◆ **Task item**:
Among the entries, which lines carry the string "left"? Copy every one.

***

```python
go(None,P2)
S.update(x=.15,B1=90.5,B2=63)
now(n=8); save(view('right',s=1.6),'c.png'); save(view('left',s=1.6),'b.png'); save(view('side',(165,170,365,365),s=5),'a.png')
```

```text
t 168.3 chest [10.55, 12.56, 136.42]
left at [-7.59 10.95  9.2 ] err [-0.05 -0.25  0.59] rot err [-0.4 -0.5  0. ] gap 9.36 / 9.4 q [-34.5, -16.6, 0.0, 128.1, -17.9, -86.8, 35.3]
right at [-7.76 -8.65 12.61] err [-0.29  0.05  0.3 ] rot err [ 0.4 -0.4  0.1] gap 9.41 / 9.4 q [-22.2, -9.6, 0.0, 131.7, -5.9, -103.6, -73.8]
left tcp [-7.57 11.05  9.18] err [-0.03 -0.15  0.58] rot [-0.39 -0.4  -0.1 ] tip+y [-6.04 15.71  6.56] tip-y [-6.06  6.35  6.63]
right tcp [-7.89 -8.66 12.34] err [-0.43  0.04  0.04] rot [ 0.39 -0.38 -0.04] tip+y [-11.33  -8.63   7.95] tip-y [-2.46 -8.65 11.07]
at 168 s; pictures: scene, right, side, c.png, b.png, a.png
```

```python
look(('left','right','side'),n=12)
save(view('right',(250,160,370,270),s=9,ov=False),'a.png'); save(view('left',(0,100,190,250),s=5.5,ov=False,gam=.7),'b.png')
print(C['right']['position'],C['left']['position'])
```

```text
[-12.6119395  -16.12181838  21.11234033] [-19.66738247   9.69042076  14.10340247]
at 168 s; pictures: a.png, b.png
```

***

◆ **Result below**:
now(n=8); save(view('right',s=1.6),'c.png'); save(view('left',s=1.6),'b.png'); save(view('side',(165,170,365,365),s=5),'a.png')
left at [-7.59 10.95  9.2 ] err [-0.05 -0.25  0.59] rot err [-0.4 -0.5  0. ] gap 9.36 / 9.4 q [-34.5, -16.6, 0.0, 128.1, -17.9, -86.8, 35.3]
left tcp [-7.57 11.05  9.18] err [-0.03 -0.15  0.58] rot [-0.39 -0.4  -0.1 ] tip+y [-6.04 15.71  6.56] tip-y [-6.06  6.35  6.63]
look(('left','right','side'),n=12)
save(view('right',(250,160,370,270),s=9,ov=False),'a.png'); save(view('left',(0,100,190,250),s=5.5,ov=False,gam=.7),'b.png')
print(C['right']['position'],C['left']['position'])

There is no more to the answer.